If science’s first phase grew out of science’s urge to specialize and classify, the second phase grew out of science’s countervailing urge to obliterate distinctions. Although established by science, many classification systems grow increasingly meaningless under the eye of science. For example, in the first phase of the scientific era, science rigidly divided human beings from other species, and the organic from the inorganic. But over time, science began to wonder whether a human being is a variation on the amoeba, or if the amoeba is a variation on the human being. Similarly, it wondered if the organic is a variation on the inorganic, or the other way around. Science realized that whichever way it chose, based solely on the intellectual view of life, was arbitrary.

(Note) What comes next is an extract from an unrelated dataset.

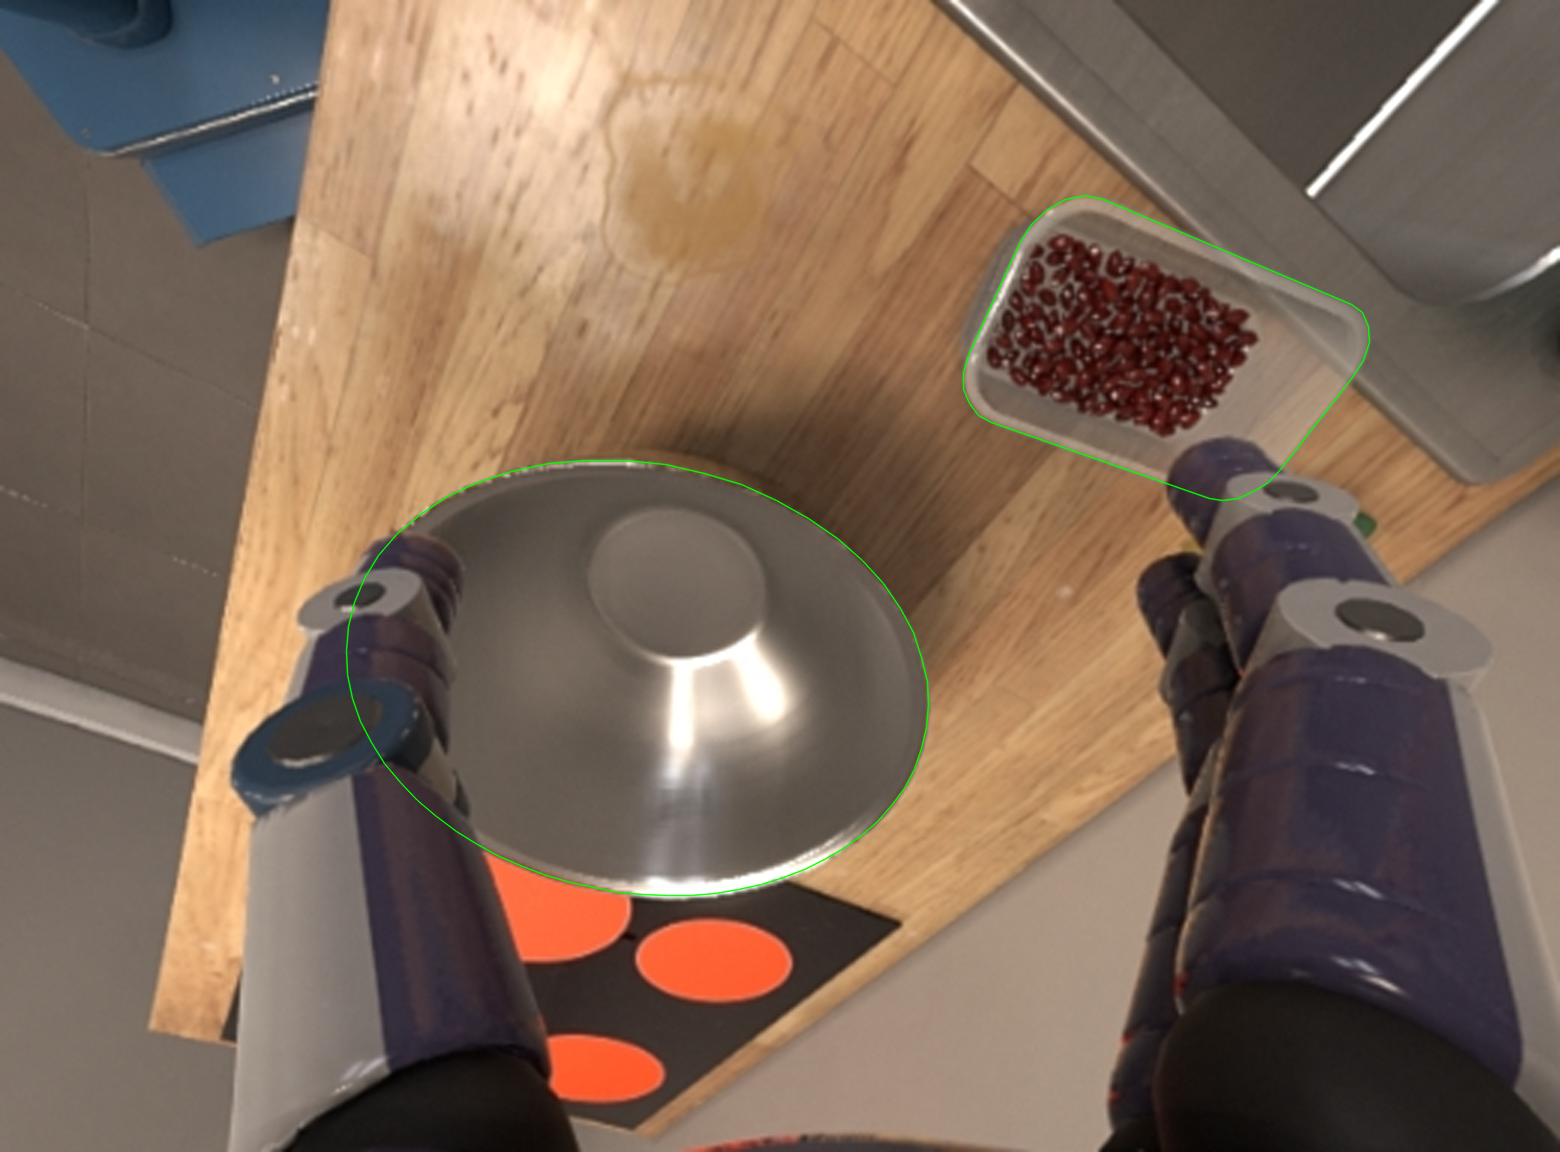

Without some sustained feeling to preserve them, all lines of distinction, whether created by science or non-science, eventually run and waver in the face of scientific thinking. Science sees only a continuous variation from the amoeba to the human being, or from the organic to inorganic. Divisions cease to exist in a hard and fast way, and instead of seeing many things science eventually sees only one thing. Science, which began as a system for classifying things and making distinctions, ranging from stars to plants to animals, eventually recognizes that its own distinctions are arbitrary, at which point it turns on itself.
One finds this process ongoing in different venues. In academia, for example, the rigid divisions between social science fields, and between the humanities and the social sciences, based on science’s earlier classification system, now seem outdated. Science’s division between men and women has collapsed, as traditional gender classifications now seem arbitrary. The division between parents and non-parents is also collapsing, with both groups now called “caregivers.” Spouses, non-spouses, friends with benefits, and hook-ups are all called “partners.” In my own field of medicine, doctors, nurses, and technicians are called “providers.” In business, both managers and secretaries are increasingly referred to as “administrators.” Even the distinctions between nations have become pointless to some. Where science once saw many things, now it sees only one.

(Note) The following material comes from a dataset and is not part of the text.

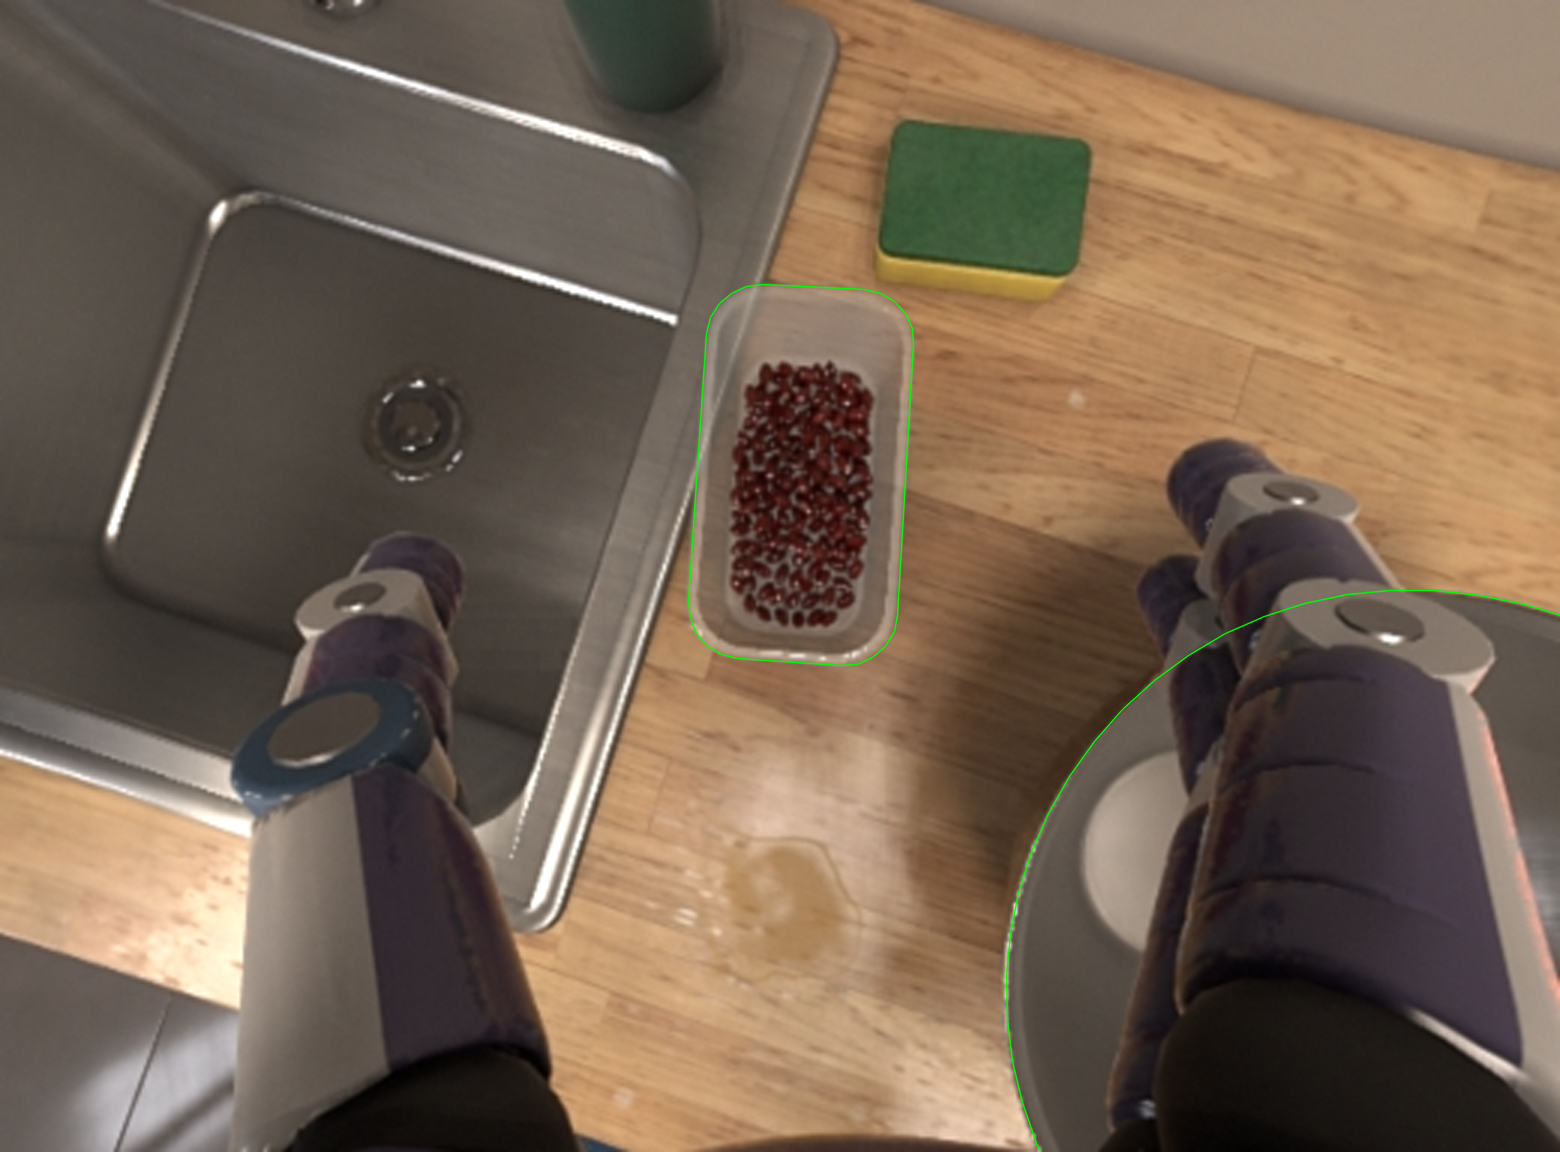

Some might say the breakdown of these divisions is the result of mundane political correctness rather than the scientific way of thinking. But political correctness and the scientific way of thinking go hand in hand. Certainly they do in accusations of racism run amok. They also do in the obsession with being “inclusive” and effacing all distinctions so that no one feels “marginalized.” Almost all distinctions constitute an emotional threat to someone, political correctness argues; hence it is best to eliminate all distinctions, or at least water them down by making them seem like variations within a single type. Thus, rather than say “dull” and “smart,” people now say “mentally challenged” and “mentally advantaged.” That many of the new universal categories, such as “provider,” “caregiver,” “administrator,” and “gender neutral,” have a sanitized, emotionless, scientific air about them should not surprise.
The politics of the future will pit traditionalists, both liberal and conservative who for whatever emotional reasons, want to preserve what divisions are left, against the scientific way of thinking, which will continue to seek its purely intellectual representation of the universe while destroying all divisions in the eternal rhythm of the onward and upward.